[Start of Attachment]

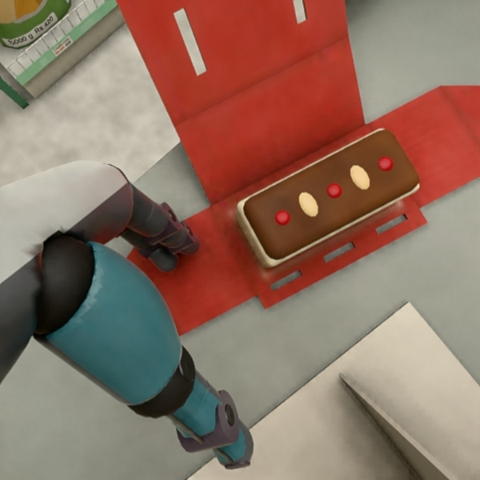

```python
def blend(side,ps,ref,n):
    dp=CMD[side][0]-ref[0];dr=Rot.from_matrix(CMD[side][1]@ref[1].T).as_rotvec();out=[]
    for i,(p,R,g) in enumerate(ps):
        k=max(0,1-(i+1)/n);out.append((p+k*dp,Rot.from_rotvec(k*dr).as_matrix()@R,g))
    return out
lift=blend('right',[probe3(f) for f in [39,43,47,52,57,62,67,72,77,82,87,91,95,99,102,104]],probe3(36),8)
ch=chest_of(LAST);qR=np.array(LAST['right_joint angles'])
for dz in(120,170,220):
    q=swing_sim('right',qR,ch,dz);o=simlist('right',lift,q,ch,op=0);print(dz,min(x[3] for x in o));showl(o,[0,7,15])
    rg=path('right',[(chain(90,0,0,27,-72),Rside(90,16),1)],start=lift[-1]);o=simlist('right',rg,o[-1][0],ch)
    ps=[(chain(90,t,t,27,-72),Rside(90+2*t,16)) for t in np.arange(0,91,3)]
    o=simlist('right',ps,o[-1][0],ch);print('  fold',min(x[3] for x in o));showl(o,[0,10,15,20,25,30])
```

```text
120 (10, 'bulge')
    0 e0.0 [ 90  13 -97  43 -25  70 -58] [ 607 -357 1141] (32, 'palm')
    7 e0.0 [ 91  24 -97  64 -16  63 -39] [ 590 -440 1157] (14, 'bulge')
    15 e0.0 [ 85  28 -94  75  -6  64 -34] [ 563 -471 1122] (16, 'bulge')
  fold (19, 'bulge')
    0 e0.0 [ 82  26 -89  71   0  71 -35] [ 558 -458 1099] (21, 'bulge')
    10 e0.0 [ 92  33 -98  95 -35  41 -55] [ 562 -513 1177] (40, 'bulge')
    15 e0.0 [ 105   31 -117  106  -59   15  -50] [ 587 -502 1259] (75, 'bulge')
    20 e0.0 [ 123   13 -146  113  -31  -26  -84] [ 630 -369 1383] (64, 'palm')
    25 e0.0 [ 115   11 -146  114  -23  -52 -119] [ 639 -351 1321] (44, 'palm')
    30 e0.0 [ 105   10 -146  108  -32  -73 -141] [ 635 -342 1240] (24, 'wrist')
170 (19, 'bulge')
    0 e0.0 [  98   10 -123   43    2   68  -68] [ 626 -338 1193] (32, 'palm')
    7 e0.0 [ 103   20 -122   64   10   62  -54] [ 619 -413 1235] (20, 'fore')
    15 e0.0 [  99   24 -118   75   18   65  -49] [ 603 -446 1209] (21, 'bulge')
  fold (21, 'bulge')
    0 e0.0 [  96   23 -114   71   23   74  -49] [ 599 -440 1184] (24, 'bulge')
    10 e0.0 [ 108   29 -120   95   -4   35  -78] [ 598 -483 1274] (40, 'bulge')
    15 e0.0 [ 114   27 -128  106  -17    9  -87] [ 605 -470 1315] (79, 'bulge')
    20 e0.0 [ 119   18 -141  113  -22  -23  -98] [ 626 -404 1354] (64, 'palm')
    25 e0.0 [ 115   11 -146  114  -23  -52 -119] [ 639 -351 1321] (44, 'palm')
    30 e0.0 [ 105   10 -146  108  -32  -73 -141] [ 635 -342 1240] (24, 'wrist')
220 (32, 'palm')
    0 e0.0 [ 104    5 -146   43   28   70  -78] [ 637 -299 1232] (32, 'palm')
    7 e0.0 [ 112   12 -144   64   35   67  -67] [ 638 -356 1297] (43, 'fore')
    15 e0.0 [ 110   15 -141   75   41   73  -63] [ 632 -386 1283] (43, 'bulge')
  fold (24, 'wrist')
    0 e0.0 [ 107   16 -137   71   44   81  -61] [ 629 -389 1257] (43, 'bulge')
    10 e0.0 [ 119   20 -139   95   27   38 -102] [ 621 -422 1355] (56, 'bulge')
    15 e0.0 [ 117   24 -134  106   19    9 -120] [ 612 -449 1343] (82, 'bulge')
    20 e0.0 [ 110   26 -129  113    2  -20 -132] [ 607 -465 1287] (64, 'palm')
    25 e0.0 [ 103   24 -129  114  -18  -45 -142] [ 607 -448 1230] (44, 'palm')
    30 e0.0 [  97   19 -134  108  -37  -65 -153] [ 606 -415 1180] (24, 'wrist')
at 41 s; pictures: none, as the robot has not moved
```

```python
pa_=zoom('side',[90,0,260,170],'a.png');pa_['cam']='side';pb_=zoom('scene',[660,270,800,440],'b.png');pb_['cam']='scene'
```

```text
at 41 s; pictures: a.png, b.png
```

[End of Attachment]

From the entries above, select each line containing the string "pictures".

at 41 s; pictures: none, as the robot has not moved
at 41 s; pictures: a.png, b.png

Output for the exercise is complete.